MANILA—Some 344 eligible local government units (LGUs) across the country stand to benefit from the P500-million Performance Challenge Fund this year.
Interior and Local Government Secretary Jesse Robredo said the subsidy is part of the agency’s efforts to reward high performing LGUs.
Of the P500 million, P303 million will go to 303 fourth to sixth class municipalities, P75 million to 25 fourth to sixth class cities and P112 million to 16 fourth to sixth class provinces, Robredo said. The remaining P10 million will be allocated to higher income LGUs.
The municipalities will each receive P1 million, P3 million for each city and P7 million per province, he said.
The performance fund is a financial incentive awarded to qualified LGUs to jumpstart local development initiatives aligned with the national government’s programs for the attainment of the Millennium Development Goals, tourism and local economic development, disaster risk reduction and management and solid waste management, Robredo said.
“We hope that through the PCF, we will be able to motivate LGUs to further enhance their local government systems and procedures and improve their services to their constituents,” he said.
Projects that may be bankrolled by the fund include school buildings, rural health units, water and sanitation system, local roads and bridges, slaughterhouses, flood control, reforestation, postharvest facilities, and cold storage facilities.
Under the guidelines that the Department of Interior and Local Government released recently, the DILG secretary said that each eligible LGU should provide a counterpart fund that is equal to or greater than the PCF granted by the national government to be sourced from their 20 percent development fund or from other sources.
“An LGU can receive only one PCF grant but this may be applied to as many projects as the LGU may wish to propose for cost-sharing with the national government,” he pointed out.

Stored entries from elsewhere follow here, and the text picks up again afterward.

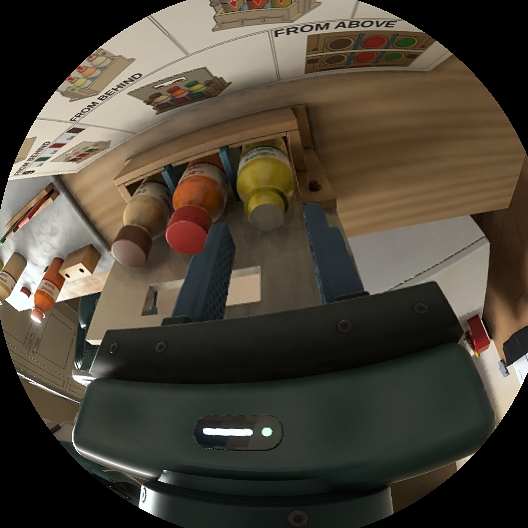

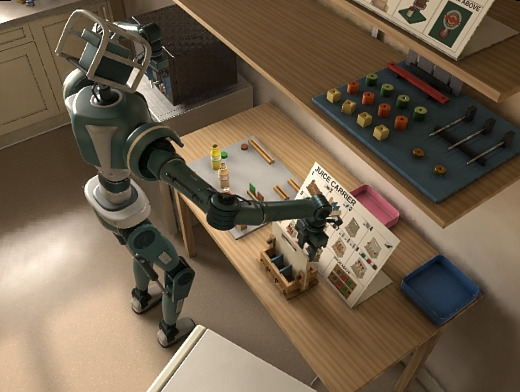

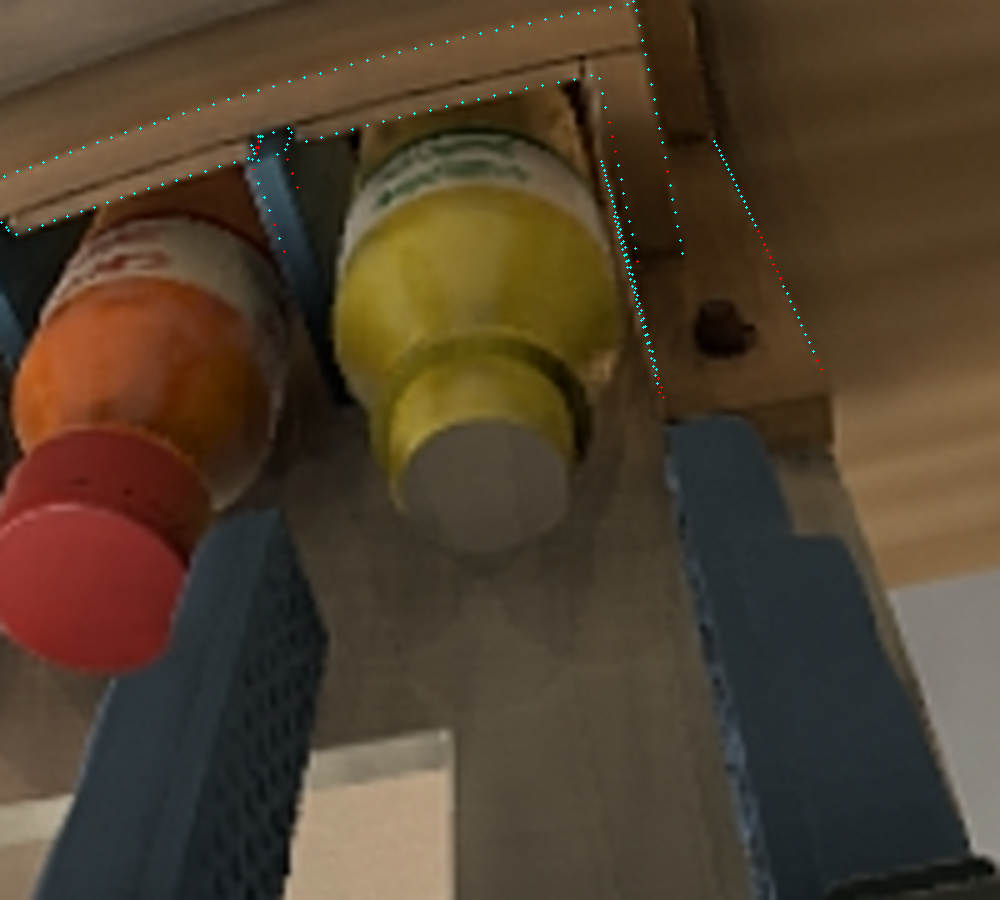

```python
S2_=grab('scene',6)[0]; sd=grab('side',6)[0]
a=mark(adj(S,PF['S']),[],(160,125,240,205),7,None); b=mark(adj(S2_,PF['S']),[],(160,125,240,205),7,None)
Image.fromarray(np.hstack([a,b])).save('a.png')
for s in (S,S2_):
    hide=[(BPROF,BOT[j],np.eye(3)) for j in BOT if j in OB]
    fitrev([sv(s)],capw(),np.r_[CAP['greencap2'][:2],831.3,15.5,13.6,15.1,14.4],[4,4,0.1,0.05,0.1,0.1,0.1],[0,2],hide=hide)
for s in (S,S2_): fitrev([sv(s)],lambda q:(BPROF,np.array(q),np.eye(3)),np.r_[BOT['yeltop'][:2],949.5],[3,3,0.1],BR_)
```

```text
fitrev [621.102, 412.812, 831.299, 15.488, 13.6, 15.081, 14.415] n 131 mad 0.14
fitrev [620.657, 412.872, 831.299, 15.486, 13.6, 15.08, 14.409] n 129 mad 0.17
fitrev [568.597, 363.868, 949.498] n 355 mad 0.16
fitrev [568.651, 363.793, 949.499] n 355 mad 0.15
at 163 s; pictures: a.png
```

To qualify for the PCF, he said LGUs should pass the assessment on good housekeeping and eventually conferred with the Seal of Good Housekeeping (SGH) in key governance areas of planning, fiscal management, transparency and accountability and valuing performance management.
Upon conferment of the SGH, he said eligible LGUs should submit within 30 days a letter of intent along with other documentary requirements such as project proposal, Sanggunian resolution allocating counterpart PCF funds, and certification from the budget officer on funds allocation to their respective DILG regional offices.
As soon as the project proposal is approved, the eligible LGU will then enter into a Memorandum of Agreement with the DILG through the regional director and issued with a certificate of availability of funds, he said.
Since last year, 30 fourth to sixth class municipalities all over the country have been conferred with the SGH and availed of the PCF.